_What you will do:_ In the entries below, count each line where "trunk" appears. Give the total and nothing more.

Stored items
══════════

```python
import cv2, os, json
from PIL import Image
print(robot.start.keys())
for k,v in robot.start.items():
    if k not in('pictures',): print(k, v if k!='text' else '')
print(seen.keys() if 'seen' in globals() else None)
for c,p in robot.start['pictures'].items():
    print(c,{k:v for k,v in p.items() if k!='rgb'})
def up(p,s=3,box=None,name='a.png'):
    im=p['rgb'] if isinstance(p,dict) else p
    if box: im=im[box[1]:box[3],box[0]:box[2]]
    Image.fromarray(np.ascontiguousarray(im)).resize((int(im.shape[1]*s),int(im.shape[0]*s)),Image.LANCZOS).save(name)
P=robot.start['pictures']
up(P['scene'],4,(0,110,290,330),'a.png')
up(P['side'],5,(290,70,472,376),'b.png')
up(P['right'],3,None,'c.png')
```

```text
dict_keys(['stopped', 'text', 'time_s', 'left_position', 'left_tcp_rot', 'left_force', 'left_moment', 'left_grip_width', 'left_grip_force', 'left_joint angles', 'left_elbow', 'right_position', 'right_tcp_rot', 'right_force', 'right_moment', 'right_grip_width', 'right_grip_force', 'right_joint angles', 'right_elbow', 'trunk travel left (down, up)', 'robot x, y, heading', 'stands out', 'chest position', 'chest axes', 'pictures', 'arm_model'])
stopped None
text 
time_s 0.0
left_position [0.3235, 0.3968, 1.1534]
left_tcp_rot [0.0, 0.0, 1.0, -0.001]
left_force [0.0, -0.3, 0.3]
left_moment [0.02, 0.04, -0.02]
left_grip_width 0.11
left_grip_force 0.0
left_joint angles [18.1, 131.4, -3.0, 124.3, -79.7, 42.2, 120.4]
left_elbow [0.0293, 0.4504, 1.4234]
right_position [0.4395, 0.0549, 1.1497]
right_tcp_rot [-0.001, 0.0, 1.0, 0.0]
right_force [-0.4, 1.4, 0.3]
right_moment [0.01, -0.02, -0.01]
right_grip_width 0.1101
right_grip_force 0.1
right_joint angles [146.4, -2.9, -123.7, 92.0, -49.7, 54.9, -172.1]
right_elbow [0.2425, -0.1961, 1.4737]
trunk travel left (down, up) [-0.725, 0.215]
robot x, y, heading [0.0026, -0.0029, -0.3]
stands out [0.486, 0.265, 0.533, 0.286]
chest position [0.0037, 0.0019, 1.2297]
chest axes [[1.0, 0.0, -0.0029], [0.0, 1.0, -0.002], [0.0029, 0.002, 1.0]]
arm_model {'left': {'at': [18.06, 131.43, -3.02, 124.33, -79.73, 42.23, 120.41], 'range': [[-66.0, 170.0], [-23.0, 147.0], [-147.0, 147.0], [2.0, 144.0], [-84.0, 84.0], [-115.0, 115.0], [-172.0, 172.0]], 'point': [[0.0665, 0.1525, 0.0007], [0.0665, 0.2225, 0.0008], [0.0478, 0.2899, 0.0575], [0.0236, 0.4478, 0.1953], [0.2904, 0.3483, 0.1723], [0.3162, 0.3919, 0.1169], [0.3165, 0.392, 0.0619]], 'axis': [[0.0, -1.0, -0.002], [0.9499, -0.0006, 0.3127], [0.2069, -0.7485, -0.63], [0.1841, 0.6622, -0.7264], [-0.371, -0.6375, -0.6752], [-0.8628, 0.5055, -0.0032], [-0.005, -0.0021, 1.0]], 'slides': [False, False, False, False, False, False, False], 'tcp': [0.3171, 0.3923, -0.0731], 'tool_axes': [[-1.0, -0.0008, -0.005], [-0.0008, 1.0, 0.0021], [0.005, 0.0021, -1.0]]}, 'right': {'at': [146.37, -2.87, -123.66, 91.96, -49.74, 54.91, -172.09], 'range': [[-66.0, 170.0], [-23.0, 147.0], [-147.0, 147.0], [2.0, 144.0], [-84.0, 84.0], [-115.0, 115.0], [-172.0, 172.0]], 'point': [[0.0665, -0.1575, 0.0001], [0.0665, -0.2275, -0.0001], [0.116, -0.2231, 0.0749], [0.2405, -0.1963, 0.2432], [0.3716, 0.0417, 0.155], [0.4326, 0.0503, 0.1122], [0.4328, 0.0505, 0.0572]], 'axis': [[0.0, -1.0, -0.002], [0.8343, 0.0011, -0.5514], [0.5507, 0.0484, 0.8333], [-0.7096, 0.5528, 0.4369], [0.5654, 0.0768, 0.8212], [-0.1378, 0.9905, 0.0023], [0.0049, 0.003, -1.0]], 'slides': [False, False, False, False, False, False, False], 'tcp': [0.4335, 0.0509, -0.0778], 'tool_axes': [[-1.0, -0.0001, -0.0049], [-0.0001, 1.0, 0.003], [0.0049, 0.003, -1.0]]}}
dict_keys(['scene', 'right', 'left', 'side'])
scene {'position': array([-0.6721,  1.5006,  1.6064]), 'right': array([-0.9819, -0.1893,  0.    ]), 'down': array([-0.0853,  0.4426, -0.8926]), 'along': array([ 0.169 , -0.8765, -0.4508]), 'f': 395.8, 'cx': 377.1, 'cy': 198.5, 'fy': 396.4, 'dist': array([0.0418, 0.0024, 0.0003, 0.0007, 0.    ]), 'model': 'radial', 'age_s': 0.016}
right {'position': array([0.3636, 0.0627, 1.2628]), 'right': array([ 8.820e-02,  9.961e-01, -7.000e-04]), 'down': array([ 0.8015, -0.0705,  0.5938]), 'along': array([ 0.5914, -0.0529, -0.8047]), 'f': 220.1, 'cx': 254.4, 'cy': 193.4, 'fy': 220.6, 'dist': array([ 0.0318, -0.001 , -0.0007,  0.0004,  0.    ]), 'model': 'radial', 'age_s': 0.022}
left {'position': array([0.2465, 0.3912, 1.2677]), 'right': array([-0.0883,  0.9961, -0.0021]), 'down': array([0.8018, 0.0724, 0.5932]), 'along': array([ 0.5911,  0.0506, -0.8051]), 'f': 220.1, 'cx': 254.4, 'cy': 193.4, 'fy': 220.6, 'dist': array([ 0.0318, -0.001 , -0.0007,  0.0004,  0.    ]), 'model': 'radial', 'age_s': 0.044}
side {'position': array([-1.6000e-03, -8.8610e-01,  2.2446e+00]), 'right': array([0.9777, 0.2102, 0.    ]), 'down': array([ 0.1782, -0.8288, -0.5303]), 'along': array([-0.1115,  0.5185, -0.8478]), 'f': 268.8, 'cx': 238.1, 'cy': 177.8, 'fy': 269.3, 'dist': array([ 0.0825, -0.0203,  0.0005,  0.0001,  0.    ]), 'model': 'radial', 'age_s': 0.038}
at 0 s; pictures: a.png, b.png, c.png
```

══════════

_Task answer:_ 2